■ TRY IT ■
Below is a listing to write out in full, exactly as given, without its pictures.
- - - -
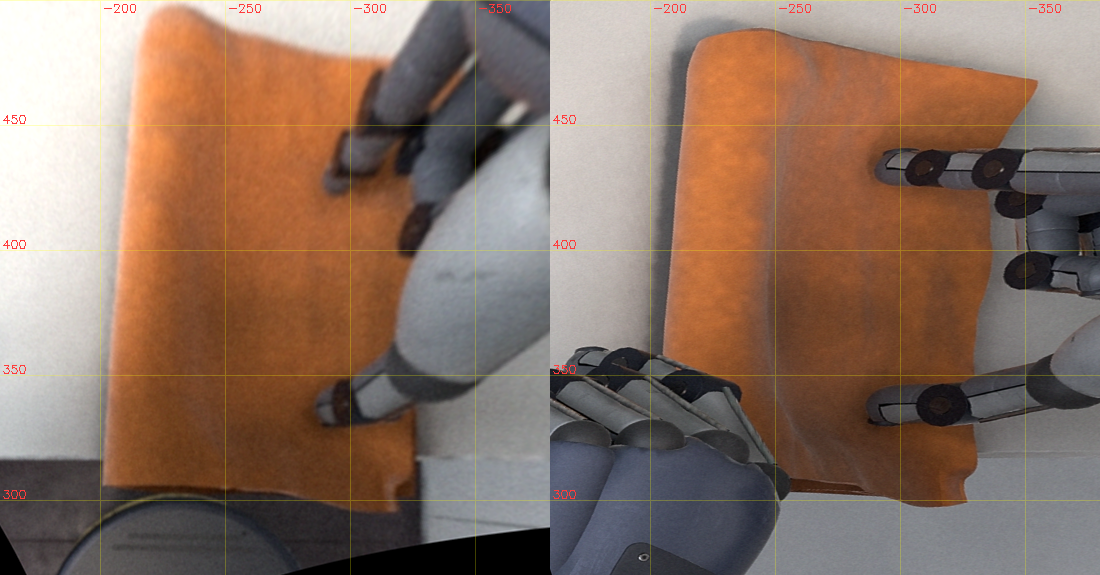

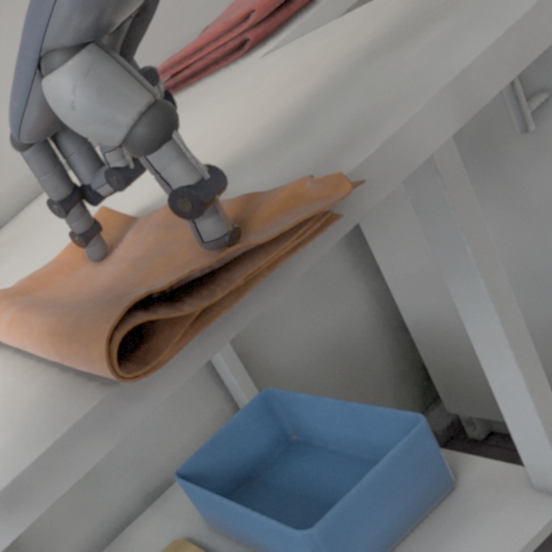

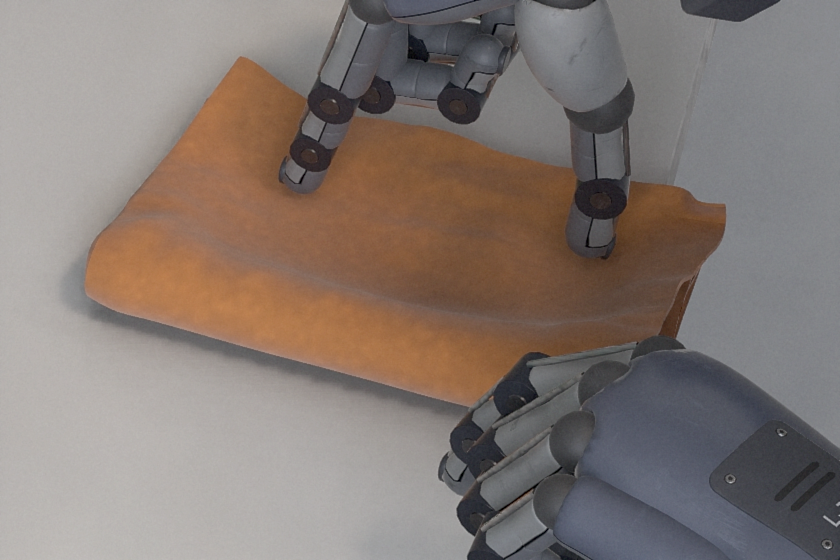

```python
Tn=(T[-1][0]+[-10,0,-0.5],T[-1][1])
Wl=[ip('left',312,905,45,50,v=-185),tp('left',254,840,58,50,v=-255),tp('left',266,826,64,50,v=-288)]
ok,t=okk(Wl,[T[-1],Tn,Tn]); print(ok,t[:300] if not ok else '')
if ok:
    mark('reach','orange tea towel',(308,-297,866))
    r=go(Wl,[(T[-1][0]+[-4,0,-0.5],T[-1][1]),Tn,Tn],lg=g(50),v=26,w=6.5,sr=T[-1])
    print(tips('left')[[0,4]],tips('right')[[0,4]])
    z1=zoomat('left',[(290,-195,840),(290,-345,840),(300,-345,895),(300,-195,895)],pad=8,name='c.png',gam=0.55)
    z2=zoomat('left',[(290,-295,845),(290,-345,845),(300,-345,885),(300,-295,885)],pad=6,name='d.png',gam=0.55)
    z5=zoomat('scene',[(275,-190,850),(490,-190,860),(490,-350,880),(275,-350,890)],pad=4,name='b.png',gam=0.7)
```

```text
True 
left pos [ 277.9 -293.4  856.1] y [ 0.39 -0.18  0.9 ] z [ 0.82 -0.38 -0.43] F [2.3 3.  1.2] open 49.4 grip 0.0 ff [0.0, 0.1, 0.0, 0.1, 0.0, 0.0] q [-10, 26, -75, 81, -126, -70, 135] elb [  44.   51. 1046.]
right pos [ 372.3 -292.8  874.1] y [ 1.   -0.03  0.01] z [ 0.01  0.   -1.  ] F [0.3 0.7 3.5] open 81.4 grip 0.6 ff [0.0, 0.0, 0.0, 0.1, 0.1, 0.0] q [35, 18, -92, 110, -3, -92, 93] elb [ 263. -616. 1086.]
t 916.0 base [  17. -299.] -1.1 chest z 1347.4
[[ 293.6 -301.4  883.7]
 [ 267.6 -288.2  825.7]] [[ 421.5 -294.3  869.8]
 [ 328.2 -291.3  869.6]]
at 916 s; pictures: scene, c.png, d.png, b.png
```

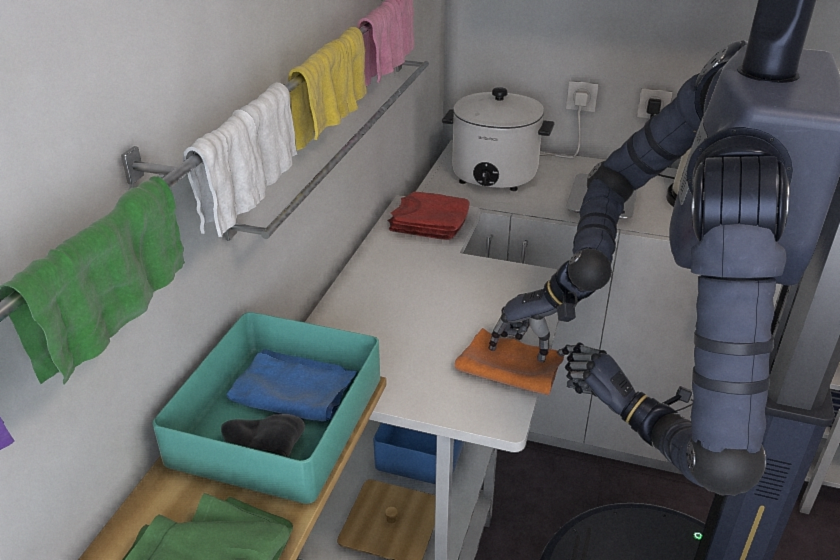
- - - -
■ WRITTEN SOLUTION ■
```python
Tn=(T[-1][0]+[-10,0,-0.5],T[-1][1])
Wl=[ip('left',312,905,45,50,v=-185),tp('left',254,840,58,50,v=-255),tp('left',266,826,64,50,v=-288)]
ok,t=okk(Wl,[T[-1],Tn,Tn]); print(ok,t[:300] if not ok else '')
if ok:
    mark('reach','orange tea towel',(308,-297,866))
    r=go(Wl,[(T[-1][0]+[-4,0,-0.5],T[-1][1]),Tn,Tn],lg=g(50),v=26,w=6.5,sr=T[-1])
    print(tips('left')[[0,4]],tips('right')[[0,4]])
    z1=zoomat('left',[(290,-195,840),(290,-345,840),(300,-345,895),(300,-195,895)],pad=8,name='c.png',gam=0.55)
    z2=zoomat('left',[(290,-295,845),(290,-345,845),(300,-345,885),(300,-295,885)],pad=6,name='d.png',gam=0.55)
    z5=zoomat('scene',[(275,-190,850),(490,-190,860),(490,-350,880),(275,-350,890)],pad=4,name='b.png',gam=0.7)
```

```text
True 
left pos [ 277.9 -293.4  856.1] y [ 0.39 -0.18  0.9 ] z [ 0.82 -0.38 -0.43] F [2.3 3.  1.2] open 49.4 grip 0.0 ff [0.0, 0.1, 0.0, 0.1, 0.0, 0.0] q [-10, 26, -75, 81, -126, -70, 135] elb [  44.   51. 1046.]
right pos [ 372.3 -292.8  874.1] y [ 1.   -0.03  0.01] z [ 0.01  0.   -1.  ] F [0.3 0.7 3.5] open 81.4 grip 0.6 ff [0.0, 0.0, 0.0, 0.1, 0.1, 0.0] q [35, 18, -92, 110, -3, -92, 93] elb [ 263. -616. 1086.]
t 916.0 base [  17. -299.] -1.1 chest z 1347.4
[[ 293.6 -301.4  883.7]
 [ 267.6 -288.2  825.7]] [[ 421.5 -294.3  869.8]
 [ 328.2 -291.3  869.6]]
at 916 s; pictures: scene, c.png, d.png, b.png
```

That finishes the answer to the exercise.